Anil si inginocchiò di fronte a Sunil il ciabattino e pianse tutte le lacrime degli uomini smarriti e confusi che vagano tra i regni dell’esistenza da tempi immemorabili in cerca di un po’ di pace e felicità, trovando solo dolore e sofferenza.
“Anil guarda. Guarda il mio vero volto…”
Sunil divenne immenso e il suo volto mutava costantemente. Anil vide il volto di suo padre e di sua madre, di tutte le persone che aveva conosciuto e incontrato e i volti di innumerevoli sconosciuti. Vide il volto dell’Uomo e poi solo luce. Ora un sole immenso lo fissava. Udì la voce di Sunil parlargli dentro la testa senza emettere alcun suono. “Anil, non c’è più bisogno per te di varcare quella soglia. In virtù del nostro vincolo karmico ti libero dalla sofferenza che ti trascini da molte esistenze. Ora vai, torna a indossare un corpo terreno e dai ascolto alla voce del Cuore. Vivi una vita vera al servizio di Mahadev e di tutti quelli che sono ancora sordi al Suo richiamo. Fai una promessa a te stesso; non seguire più il sentiero che conduce alla notte più nera e nemmeno quello che conduce ad altrettanti effimeri sogni di gloria ultraterrena. Segui il sentiero di mezzo che ti porterà dritto alla tua Autentica Natura e sarai libero, come me. Non ci saranno più limiti, nè barriere, perchè chi conosce se stesso,  chi è padrone di Sè, conosce l’universo intero. Ora vai e non dimenticare!”

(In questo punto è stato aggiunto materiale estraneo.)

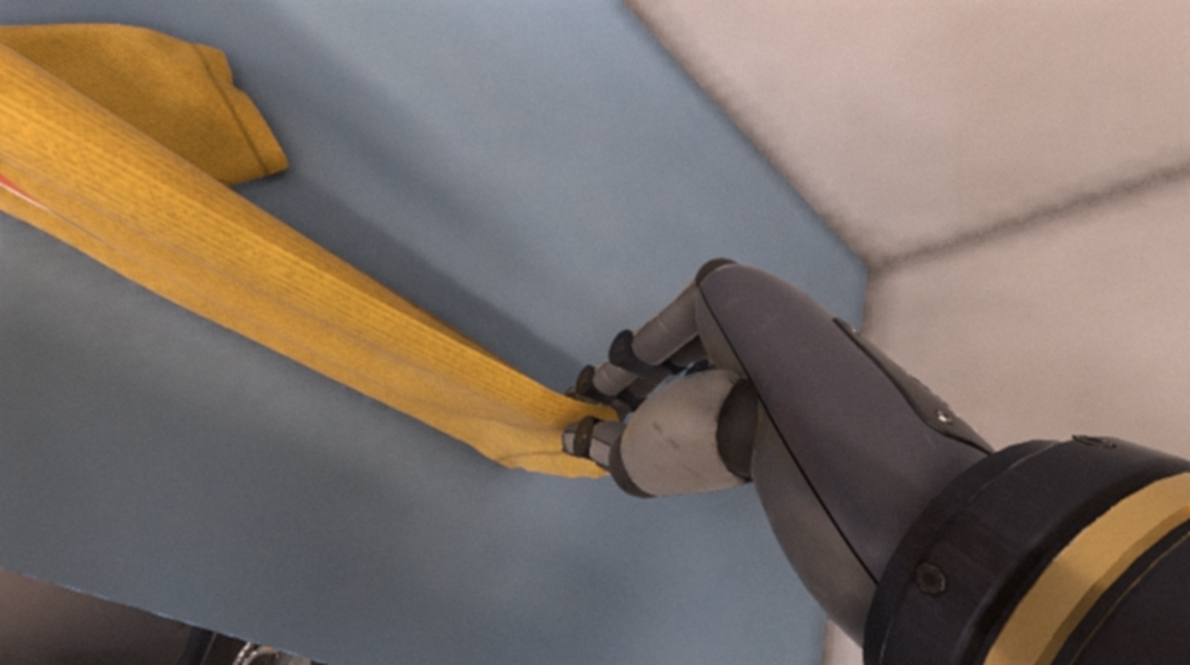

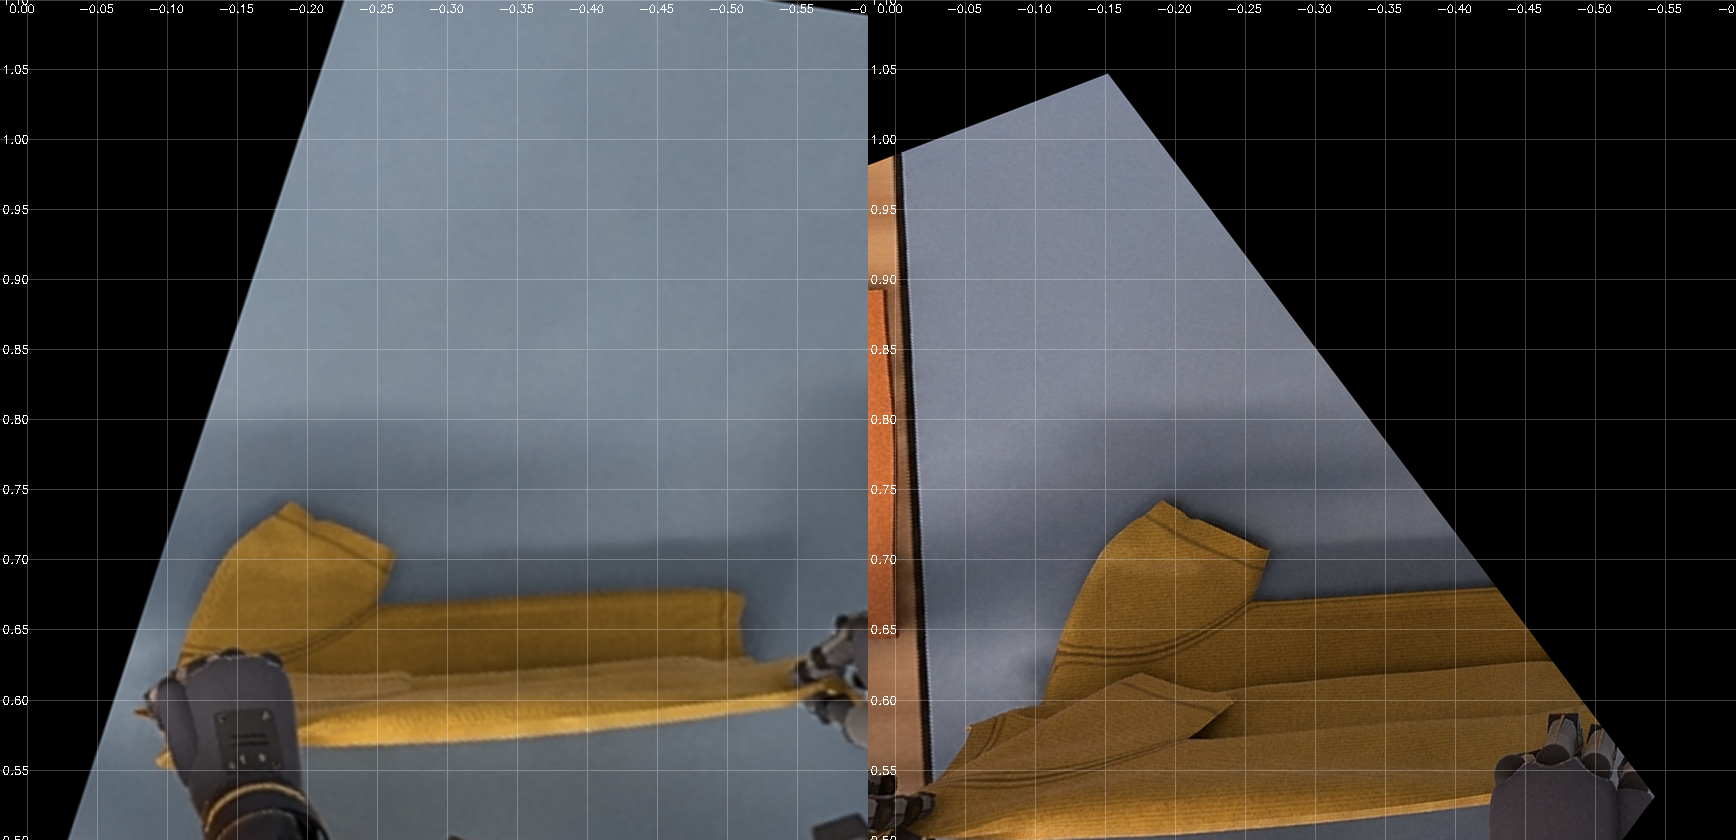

Il Sole immenso allora si disciolse nel cielo infinito di quel Regno Ultraterreno e rimase solo una brezza leggera nell’aria e un profumo meraviglioso per il quale Anil nella sua prossima esistenza terrena proverà un’inspiegabile malinconica nostalgia. Il profumo di casa, di ciò che realmente siamo: l’odore meraviglioso e indescrivibile della nostra Autentica Natura.